For $n$ persons there are $n!$ ways to arrange them in a row so we can pair them up two-by-two, like (1 2)(3 4) etc. But we don't care about how the pairs are ordered relative to each other, i.e. (1 2)(3 4) is equivalent (for us) to (3 4)(1 2). There are $(\frac{n}{2})!$ ways to arrange the pairs, so we'll divide by that. We also don't care how the pairs are ordered within, i.e. (1 2) is equivalent (for us) to (2 1). So we only keep half of all the pairs, that is $2^\frac{n}{2}$. Putting it all together, there are $k$ ways to form pairs from $n$ people, such that:

$$k = \frac{n!}{(\frac{n}{2})! * 2^\frac{n}{2}}$$

That gets big really fast. For $n=10$, $k \approx 1000$; for $n=20$, $k \approx 650,000,000 $.

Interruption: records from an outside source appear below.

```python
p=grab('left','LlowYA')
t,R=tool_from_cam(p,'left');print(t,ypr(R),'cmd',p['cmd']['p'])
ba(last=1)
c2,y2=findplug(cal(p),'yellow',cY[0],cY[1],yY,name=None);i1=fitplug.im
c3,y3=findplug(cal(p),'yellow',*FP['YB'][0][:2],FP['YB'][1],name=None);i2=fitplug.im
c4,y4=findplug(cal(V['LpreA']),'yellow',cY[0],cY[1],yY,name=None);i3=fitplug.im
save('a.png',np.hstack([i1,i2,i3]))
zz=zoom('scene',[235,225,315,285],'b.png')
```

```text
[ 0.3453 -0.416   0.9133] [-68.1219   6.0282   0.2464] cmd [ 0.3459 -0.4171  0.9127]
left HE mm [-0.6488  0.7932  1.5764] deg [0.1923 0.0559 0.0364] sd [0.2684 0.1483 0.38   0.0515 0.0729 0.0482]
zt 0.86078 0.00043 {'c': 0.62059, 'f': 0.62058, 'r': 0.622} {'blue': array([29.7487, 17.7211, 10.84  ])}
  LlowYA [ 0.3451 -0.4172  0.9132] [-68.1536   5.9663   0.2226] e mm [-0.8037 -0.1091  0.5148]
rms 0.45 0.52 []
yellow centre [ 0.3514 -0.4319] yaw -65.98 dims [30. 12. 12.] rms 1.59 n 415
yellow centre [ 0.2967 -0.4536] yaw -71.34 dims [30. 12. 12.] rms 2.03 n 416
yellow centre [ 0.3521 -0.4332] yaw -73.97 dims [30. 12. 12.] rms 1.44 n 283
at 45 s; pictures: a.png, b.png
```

Then I needed a way to save pairs as history. Fortunately, there are a lot fewer unique pairs. Arranging pairs in a $n x n$ matrix, we can throw out the diagonal (because no one will be paired up with just themselves), and half of the rest, because it's symmetric along the diagonal (because pairs don't have an internal order), so that we end up with $p$ unique pairs:

$$p = \frac{n^2 - n}{2}$$

That's manageable. For $n=10$ that's $p = 45$ pairs, for $n=20$ that's $p = 190$. Easy peasy.

Finally, we note that these pairs start repeating after $n-1$ meetings (proving this is left as an exercise for the reader, but it makes sense intuitively, too). This is important to set expectations: at best, you will get repeating pairs after $n-1$ meetings. Ideally only 1 per meeting until everyone has met with everyone else again (another $n-1$ meetings), but I don't know if the algorithm can provide that. Even so, it does a pretty good job!

A word on the fitness function

The history saves how many times each pair has met. Fewer is better. The algorithm looks up the score for every pair in each potential pairing and adds them up. This sum is the score for that pairing, and the algorithm will try and minimize that score to find the ideal pairing.